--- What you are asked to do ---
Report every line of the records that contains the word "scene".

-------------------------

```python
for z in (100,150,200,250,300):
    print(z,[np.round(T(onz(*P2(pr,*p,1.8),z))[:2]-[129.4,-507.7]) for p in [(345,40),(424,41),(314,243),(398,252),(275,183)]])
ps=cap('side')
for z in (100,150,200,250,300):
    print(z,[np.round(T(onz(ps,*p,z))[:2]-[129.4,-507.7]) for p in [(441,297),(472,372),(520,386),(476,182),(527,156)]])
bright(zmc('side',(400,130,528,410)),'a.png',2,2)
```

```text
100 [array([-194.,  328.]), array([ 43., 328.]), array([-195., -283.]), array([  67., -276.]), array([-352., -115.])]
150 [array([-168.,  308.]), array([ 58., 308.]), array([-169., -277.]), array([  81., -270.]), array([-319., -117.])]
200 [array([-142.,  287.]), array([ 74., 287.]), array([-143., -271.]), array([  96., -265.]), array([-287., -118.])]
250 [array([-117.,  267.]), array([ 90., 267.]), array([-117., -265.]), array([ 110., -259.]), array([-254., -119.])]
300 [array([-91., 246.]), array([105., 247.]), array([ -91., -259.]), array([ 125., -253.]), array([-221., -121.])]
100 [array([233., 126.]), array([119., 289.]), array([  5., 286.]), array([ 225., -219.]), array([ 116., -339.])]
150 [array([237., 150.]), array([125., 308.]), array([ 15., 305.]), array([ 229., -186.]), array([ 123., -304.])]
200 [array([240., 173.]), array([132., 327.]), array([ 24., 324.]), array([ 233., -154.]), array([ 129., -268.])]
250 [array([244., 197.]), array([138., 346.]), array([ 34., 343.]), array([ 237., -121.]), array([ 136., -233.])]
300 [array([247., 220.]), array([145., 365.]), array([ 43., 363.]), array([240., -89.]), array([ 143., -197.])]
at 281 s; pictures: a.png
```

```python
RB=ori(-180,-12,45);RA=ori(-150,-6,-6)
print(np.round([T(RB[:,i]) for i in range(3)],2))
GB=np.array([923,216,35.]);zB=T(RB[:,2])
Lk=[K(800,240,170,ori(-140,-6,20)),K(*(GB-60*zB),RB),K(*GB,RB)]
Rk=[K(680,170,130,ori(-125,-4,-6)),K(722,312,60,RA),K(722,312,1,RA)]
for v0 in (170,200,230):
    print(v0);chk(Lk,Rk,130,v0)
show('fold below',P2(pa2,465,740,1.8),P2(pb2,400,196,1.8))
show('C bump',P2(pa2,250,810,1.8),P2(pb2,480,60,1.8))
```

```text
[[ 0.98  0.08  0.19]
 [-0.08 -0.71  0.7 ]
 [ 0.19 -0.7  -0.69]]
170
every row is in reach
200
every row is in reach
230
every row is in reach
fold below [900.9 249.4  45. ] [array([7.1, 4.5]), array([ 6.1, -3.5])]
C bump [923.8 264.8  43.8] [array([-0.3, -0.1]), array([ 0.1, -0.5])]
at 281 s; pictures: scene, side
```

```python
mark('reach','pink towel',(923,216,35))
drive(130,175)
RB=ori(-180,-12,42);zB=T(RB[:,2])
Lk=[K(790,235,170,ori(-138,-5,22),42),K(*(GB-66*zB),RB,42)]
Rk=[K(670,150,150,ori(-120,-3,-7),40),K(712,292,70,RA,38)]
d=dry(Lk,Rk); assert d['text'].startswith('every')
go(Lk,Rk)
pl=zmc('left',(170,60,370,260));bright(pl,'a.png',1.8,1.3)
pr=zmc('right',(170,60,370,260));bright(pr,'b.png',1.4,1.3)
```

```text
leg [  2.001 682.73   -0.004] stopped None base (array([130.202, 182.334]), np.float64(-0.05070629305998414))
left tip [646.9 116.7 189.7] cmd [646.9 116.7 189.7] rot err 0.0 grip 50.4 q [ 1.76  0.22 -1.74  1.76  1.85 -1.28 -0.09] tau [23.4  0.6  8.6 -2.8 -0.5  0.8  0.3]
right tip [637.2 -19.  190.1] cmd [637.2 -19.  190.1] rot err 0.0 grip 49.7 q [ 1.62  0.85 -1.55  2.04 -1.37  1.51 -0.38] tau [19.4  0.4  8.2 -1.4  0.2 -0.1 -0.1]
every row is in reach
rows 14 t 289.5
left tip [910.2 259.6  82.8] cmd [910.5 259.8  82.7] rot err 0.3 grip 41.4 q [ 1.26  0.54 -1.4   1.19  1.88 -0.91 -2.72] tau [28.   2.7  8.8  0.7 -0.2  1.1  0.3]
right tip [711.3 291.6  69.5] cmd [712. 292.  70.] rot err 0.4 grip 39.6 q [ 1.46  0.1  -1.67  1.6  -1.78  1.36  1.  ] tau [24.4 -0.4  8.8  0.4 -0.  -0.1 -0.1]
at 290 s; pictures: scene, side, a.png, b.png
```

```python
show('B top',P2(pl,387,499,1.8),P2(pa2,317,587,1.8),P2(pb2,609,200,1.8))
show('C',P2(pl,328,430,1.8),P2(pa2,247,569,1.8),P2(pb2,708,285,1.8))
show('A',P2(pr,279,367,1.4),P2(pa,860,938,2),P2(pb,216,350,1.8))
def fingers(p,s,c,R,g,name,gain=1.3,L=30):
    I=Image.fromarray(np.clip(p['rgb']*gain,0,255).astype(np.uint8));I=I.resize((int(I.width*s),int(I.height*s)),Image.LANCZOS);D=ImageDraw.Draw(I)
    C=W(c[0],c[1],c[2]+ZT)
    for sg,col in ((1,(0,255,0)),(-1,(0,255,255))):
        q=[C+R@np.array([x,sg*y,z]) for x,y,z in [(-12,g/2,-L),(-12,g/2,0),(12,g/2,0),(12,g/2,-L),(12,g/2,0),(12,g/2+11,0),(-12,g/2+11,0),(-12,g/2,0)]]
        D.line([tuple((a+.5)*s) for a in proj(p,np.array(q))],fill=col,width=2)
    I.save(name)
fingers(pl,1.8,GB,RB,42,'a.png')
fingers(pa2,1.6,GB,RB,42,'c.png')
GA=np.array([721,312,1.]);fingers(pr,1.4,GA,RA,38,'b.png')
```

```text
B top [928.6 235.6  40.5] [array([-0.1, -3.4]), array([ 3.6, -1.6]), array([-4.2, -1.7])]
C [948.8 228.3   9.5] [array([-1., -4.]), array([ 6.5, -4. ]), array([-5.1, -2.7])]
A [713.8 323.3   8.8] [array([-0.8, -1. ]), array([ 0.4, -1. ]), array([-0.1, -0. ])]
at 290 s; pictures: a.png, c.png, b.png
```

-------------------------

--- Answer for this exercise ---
at 281 s; pictures: scene, side
at 290 s; pictures: scene, side, a.png, b.png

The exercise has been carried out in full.